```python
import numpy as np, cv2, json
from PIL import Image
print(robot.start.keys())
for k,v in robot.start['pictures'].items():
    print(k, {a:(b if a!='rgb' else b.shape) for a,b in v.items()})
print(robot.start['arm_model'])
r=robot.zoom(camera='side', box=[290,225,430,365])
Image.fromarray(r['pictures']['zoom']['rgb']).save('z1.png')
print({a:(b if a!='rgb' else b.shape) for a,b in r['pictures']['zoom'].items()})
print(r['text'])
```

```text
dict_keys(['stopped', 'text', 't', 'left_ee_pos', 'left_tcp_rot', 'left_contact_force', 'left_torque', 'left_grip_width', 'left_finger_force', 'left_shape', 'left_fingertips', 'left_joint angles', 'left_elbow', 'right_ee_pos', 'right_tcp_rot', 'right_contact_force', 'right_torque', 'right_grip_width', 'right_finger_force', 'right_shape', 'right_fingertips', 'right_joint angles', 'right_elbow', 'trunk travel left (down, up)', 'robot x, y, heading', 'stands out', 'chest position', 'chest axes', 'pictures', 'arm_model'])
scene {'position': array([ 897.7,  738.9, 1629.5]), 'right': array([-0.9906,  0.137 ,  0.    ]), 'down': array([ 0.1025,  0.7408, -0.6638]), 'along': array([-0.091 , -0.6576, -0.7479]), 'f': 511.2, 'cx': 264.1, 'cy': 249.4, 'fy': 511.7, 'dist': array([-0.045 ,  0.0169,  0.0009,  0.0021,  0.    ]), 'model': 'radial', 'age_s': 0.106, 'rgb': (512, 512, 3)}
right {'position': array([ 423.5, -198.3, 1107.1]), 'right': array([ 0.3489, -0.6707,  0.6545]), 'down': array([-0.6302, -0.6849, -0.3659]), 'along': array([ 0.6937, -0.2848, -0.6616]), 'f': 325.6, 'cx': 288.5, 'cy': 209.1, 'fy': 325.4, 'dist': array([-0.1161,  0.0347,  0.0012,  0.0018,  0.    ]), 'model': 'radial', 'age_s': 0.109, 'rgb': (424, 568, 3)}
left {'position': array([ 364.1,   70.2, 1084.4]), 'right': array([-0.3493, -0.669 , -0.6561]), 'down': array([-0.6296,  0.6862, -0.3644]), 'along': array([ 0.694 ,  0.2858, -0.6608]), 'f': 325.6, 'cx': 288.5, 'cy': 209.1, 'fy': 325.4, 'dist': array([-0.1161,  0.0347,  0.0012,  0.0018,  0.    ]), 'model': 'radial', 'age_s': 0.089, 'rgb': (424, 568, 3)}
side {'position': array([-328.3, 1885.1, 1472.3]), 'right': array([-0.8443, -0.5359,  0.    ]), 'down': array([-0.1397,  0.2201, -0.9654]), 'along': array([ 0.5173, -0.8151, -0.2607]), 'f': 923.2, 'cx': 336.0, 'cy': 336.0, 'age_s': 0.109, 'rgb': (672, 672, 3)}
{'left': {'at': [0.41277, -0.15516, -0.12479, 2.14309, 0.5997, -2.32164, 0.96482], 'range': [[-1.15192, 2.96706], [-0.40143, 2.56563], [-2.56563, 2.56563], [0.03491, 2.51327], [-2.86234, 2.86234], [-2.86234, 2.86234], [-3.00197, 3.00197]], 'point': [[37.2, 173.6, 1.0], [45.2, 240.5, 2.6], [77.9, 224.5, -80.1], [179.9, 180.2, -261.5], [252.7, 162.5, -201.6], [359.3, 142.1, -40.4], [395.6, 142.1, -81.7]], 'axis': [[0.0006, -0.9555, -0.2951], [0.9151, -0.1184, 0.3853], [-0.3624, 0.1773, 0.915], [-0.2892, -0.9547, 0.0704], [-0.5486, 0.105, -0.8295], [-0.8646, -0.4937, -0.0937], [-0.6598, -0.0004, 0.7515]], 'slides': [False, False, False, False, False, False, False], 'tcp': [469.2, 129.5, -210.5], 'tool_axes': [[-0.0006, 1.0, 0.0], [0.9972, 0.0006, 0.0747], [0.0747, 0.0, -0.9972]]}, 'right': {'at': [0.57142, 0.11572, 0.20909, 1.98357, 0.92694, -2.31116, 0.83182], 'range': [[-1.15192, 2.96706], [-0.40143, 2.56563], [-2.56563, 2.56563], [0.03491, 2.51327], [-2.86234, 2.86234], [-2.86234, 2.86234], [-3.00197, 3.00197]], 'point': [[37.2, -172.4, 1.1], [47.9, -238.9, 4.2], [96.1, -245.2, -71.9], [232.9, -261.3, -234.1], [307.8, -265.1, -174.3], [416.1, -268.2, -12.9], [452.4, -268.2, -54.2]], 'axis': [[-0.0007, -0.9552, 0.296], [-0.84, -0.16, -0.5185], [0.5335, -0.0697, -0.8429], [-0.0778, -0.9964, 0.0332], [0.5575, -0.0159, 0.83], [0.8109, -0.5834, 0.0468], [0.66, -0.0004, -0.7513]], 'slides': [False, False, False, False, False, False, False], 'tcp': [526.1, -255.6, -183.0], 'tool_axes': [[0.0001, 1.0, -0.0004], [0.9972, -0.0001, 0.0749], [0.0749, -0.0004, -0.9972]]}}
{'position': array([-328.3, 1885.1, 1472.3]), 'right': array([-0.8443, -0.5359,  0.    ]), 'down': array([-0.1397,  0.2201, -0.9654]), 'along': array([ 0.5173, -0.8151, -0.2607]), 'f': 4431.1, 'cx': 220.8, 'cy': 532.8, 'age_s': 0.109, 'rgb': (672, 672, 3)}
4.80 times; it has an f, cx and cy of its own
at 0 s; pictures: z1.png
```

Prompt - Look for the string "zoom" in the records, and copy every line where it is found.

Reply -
r=robot.zoom(camera='side', box=[290,225,430,365])
Image.fromarray(r['pictures']['zoom']['rgb']).save('z1.png')
print({a:(b if a!='rgb' else b.shape) for a,b in r['pictures']['zoom'].items()})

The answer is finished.